The Revised Children’s Anxiety and Depression Scale (RCADS; Chorpita, Yim, Moffitt, Umemoto & Francis, 2000) is a 47-item self report measure which is commonly used to assess the frequency of anxiety and depression symptoms in children aged 8-18 years. This tool could help clinicians track outcomes over time and between adults and children. Please click on the below link to complete the RCADS (Child + Caregiver) Forms to begin a preliminary assessment for presentation of anxiety/depression.
The benefits of CBT are similar to the benefits of behavior therapy and may include:
Cognitive behavioural therapy can be used to treat anxiety and depression and to prevent relapse of anxiety or depression in children who have been treated with medications.
One of the main drawbacks of CBT is that it depends on the child’s willingness to learn new skills and practice them for it to be effective. This can be a treatment barrier when CBT is being used to address an issue that the child is not necessarily interested in resolving, or one that may requires too much effort to overcome. Parents, too, must be willing to encourage the child to practice new skills and use positive reinforcement for cooperation and successful outcomes. This may be difficult to do in the context of a larger therapy program or just as part of the daily family routine. For some conditions, CBT has also been found to be more effective when medication is added than when practiced alone.
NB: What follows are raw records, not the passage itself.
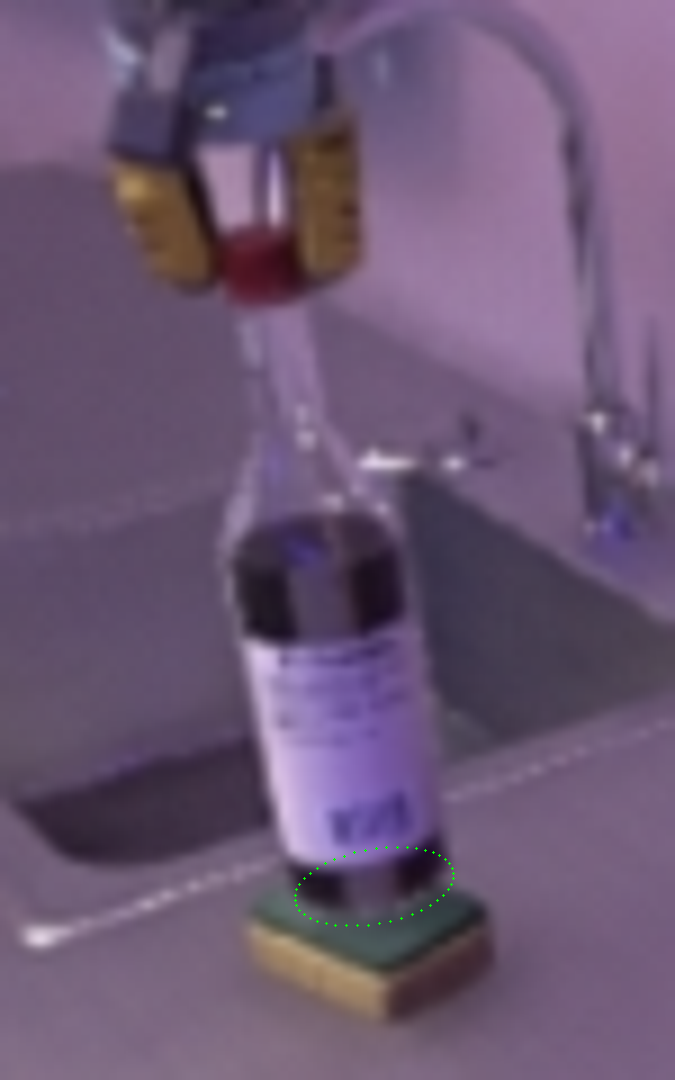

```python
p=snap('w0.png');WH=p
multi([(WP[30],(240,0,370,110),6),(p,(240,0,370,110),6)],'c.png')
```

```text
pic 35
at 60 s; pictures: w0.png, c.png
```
Albert Ellis created REBT as a philosophy of living – its foundation is the belief that it is not the events in our lives that cause our emotions, rather it is our beliefs that cause us to experience emotions such as anger, depression, and anxiety. It is a mode to consider and change our irrational beliefs and perceptions and has shown to have a favourable effect on reducing emotional pain.
REBT’s ABC Theory: The Diagnostic Step
Based on Ellis’ theory that individuals tend to blame outward events on their negative emotions instead of their interpretation of the events, the ABC Model was proposed as:
A – Activating Event: an event that happens in the environment (past, present, internal, external, real, imaginary)
B – Beliefs: the belief or perception you have about the event that happened
C - Consequence: the emotional, physiological or behavioural response to your belief
This model was developed to educate others of how beliefs are the cause of emotional, physiological and behavioural responses, and not that events cause our emotional reactions.